A review by lyonnishizawa
The Financial Lives of the Poets by Jess Walter

2.0

I will forever remember July 2022 as the month I have been the most financially vulnerable out of my 21 years so far. I had my wallet stolen last month, and until about two weeks ago I had a grand total of 20 cents in my collective bank accounts. I was living off of emergency cash in a ziploc bag I gladly spotted in my well-traveled suitcase.

As a few reviews mention, this book hits too close to home to be funny. Job insecurity and quarter/mid-life crises are so widely talked about in fiction and elsewhere that you need to make a terrific spin out of it to still be interesting. I loved Beautiful Ruins, so I’m disappointed that Jess Walter didn’t vibe with me on this front.
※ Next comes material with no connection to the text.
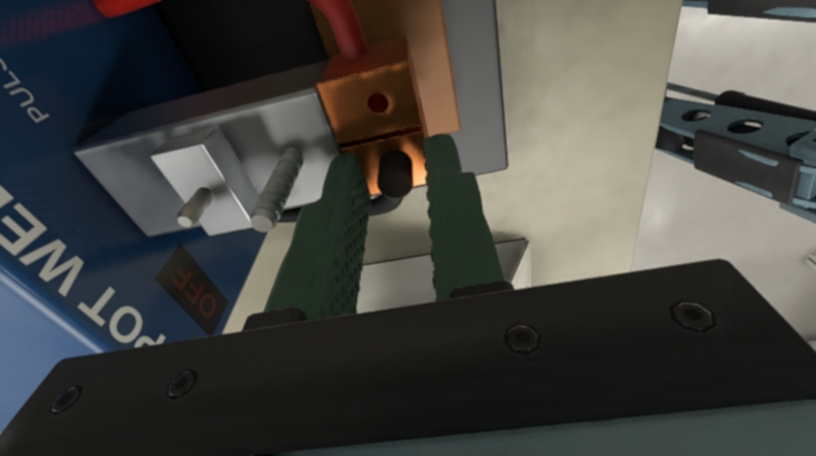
In the afterword he mentions he got the seed of this novel from one of his readers confusing 7/11 for 9/11. I mean, that’s funny and everything, but it seemed like Walter made a big deal out of the Seven Eleven joke and made it his book’s entire personality. Seven Eleven is not nearly as funny or original for a book to revolve solely around it (and the junkies that huddle about it) and expect to have a great audience.

With that said, he had a few nice words to say. How the livelihoods of families are so heavily defined by their economic situations, but their dignity need not be. How close we are from the edge — but how the “edge” isn’t as unspeakable as it seems, and how you always have a chance to haul yourself up the ladder. It’s distinctly American, and I both appreciated and hated that.